Instructions for Rucaparib

1. Common name: Rucapani

Product name:Rubraca

All names: Rucaparib,Rucaparib Tablets, Rucaparib, Rucaparib, Rucaparib, Rucaparib

2. Indications:

1. Maintenance treatment of mutated recurrent ovarian cancer: Rucaparib (Rucaparib) is indicated for the maintenance treatment of adult patients with BRCA mutation (germline and/or somatic)-related recurrent epithelial ovarian cancer, fallopian tube cancer, or primary peritoneal cancer who have a complete or partial response to platinum-based chemotherapy.

2. BRCA-mutated metastatic castration-resistant prostate cancer (mCRPC): Rucaparib is indicated for the treatment of adult patients with deleterious BRCA-mutated (germline and/or somatic) metastatic castration-resistant prostate cancer who have received androgen receptor-directed therapy and taxane-based chemotherapy.

3. Usage and dosage:

1. Before treatment: Before patients are treated with rucapanib, doctors will select eligible patients for drug maintenance treatment based on the presence of harmful BRC mutations (germline and/or somatic). A negative result from a plasma sample does not mean that the patient's tumor is negative for BRCA mutations. If results from plasma specimens are negative, consider further genomic testing using clinically indicated tumor specimens.

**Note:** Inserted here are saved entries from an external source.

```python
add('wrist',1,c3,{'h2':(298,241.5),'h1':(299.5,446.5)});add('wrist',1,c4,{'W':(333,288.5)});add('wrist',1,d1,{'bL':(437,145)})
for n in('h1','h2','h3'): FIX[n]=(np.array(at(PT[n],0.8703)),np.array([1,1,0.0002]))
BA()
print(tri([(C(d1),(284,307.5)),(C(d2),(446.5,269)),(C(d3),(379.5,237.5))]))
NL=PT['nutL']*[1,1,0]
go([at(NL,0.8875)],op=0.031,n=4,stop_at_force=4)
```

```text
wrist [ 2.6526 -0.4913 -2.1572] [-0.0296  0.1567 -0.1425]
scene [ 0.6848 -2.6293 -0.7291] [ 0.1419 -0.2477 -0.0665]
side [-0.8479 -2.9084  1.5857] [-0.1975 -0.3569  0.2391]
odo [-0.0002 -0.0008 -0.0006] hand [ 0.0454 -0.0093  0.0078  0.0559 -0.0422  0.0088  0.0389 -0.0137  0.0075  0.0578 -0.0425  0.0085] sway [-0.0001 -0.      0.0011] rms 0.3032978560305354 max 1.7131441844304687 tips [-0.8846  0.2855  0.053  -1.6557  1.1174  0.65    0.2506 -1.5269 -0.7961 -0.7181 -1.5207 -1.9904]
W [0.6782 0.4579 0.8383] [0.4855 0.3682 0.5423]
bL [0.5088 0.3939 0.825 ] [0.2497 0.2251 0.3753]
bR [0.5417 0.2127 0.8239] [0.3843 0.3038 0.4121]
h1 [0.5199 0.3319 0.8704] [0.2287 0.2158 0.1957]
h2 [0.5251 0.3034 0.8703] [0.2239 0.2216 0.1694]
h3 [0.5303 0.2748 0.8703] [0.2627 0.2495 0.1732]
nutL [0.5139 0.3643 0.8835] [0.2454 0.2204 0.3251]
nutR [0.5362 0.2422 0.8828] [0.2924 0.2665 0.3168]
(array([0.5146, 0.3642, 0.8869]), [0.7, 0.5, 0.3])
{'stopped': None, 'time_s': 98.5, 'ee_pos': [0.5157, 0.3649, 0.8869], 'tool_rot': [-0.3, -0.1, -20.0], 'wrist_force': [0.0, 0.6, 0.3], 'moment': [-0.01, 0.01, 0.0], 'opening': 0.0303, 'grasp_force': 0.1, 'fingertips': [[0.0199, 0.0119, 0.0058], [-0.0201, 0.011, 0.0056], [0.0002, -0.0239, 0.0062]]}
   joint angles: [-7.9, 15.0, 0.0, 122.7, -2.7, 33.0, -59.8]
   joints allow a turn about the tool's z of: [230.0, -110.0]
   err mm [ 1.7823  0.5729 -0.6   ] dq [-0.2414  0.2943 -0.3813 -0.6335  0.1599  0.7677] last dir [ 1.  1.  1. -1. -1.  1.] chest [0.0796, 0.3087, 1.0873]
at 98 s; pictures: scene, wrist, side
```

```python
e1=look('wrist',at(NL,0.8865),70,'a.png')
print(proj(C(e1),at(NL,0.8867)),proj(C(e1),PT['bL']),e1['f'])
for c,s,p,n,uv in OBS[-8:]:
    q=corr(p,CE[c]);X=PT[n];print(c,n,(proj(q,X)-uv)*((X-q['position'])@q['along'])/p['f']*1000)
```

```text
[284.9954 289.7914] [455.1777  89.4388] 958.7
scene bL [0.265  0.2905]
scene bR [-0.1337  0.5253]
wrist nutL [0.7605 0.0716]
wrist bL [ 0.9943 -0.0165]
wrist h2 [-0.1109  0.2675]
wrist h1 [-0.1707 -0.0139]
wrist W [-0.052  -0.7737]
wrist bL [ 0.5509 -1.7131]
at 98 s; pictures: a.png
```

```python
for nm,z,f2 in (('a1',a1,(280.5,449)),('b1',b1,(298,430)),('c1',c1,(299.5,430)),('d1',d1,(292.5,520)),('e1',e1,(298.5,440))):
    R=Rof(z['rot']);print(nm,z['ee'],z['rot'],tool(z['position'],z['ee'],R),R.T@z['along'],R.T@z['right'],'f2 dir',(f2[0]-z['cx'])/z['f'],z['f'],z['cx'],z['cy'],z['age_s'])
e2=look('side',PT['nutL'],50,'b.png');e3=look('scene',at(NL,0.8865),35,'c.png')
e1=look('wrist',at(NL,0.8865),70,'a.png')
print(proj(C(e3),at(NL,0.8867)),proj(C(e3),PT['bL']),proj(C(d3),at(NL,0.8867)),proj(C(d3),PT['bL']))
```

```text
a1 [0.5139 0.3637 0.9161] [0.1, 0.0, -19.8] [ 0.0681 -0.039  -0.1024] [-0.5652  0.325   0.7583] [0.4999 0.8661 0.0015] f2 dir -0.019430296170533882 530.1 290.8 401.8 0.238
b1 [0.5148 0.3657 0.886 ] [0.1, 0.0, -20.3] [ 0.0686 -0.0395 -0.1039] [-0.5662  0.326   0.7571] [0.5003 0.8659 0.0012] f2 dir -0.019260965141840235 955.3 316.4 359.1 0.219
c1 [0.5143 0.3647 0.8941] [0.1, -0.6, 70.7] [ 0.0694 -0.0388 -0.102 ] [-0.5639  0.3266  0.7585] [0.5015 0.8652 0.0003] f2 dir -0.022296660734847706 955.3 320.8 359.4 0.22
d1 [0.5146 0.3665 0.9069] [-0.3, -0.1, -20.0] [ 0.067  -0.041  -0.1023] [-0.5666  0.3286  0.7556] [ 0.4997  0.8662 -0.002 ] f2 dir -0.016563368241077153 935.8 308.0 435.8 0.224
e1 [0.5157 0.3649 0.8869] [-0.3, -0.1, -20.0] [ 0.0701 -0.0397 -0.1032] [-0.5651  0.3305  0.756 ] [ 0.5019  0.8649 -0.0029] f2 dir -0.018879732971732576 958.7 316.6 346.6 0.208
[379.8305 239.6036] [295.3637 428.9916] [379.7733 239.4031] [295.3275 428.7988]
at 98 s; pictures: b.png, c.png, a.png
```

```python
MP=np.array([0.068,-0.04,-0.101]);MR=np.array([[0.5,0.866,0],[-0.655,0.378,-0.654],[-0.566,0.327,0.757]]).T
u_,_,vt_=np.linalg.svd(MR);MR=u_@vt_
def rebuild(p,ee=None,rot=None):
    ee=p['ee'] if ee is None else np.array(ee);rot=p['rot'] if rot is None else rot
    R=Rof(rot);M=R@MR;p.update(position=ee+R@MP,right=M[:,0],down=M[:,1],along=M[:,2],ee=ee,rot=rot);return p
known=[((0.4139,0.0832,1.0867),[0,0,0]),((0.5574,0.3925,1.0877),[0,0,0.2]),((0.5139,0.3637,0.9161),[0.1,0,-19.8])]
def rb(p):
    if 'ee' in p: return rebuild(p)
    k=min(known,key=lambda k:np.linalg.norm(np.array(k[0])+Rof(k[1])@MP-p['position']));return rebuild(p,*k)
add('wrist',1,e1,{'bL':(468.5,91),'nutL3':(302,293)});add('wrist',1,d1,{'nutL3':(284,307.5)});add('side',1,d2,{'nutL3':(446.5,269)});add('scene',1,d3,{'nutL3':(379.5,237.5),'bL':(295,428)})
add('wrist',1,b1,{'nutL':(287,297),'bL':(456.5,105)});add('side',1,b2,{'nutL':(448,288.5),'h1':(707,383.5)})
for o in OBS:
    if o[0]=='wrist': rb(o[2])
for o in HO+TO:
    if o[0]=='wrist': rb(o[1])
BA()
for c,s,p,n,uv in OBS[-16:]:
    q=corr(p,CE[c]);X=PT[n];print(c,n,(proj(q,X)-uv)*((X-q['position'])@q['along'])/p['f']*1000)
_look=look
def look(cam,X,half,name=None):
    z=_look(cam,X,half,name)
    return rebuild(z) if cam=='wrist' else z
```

2. Recommended dose: The recommended dose of rucapanib for the treatment of ovarian cancer and prostate cancer is 600 mg (two 300 mg tablets), taken twice a day, with or without food, for a total daily dose of 1200 mg; continue treatment until the disease worsens or unacceptable toxicity occurs.

Patients receiving rucapanib for metastatic castration-resistant prostate cancer should also receive concomitant treatment with a gonadotropin-releasing hormone (GnRH) analogue or should undergo bilateral orchiectomy.

3. Dose adjustment: In order to control adverse reactions, consider interrupting rucapanib treatment or reducing its dose.

The starting dose of rucapanib is 600 mg twice daily (two 300 mg tablets), with the first dose reduced to 500 mg twice daily (two 250 mg tablets), the second dose reduced to 400 mg twice daily (two 200 mg tablets), and the third dose reduced to 300 mg twice daily (one 300 mg tablet).

4. Adverse reactions:

In clinical studies of rucapanib for the treatment of ovarian cancer, the most common (≥10%) adverse reactions were nausea, weakness/fatigue, anemia/low hemoglobin, increased AST/ALT, vomiting, diarrhea, decreased appetite, thrombocytopenia/low platelet count, dysgeusia, neutropenia/low neutrophil count, increased serum creatinine, dyspnea, dizziness, indigestion, and photosensitivity reactions.

In clinical studies using rucapanib to treat prostate cancer, adverse reactions that occurred in ≥20% of cases included fatigue, nausea, constipation, vomiting, diarrhea, anemia, thrombocytopenia, decreased appetite, rash, and increased AST/ALT.

5. Storage:

Rucaparib is stored20°C to 25°C (68°F to 77°F); tolerance is 15°C to 30°C (59°F to 86°F).

6. Special groups:

1. Women: Due to the potential serious adverse reactions of rucapanib in breastfed children, lactating women are advised not to breastfeed during drug treatment and within 2 weeks after the last dose; women of reproductive potential are recommended to use effective contraceptive measures during drug treatment and within 6 months after the last dose.

2. Men: Based on the results of genotoxicity and animal reproduction studies, it is recommended that male patients with fertile female partners or pregnant male patients use effective contraceptive methods during drug treatment and within 3 months after the last dose; male patients are recommended not to donate sperm during treatment and within 3 months after taking the last dose of rucapanib.

7. Mechanism of action:

Rucapanib is an inhibitor of poly(ADP-ribose) polymerase (PARP), including PARP-1, PARP-2 and PARP-3, which play a role in DNA repair. In vitro studies have shown that rucapanib-induced cytotoxicity may involve inhibition of PARP enzyme activity and increased formation of PARP-DNA complexes, leading to DNA damage, apoptosis, and cancer cell death. Increased rucapanib-induced cytotoxicity and antitumor activity were observed in tumor cell lines lacking BRCA 1/2 and other DNA repair genes. Rucaparib has been shown to reduce tumor growth in mouse xenograft models of human cancer with or without BRCA deficiency.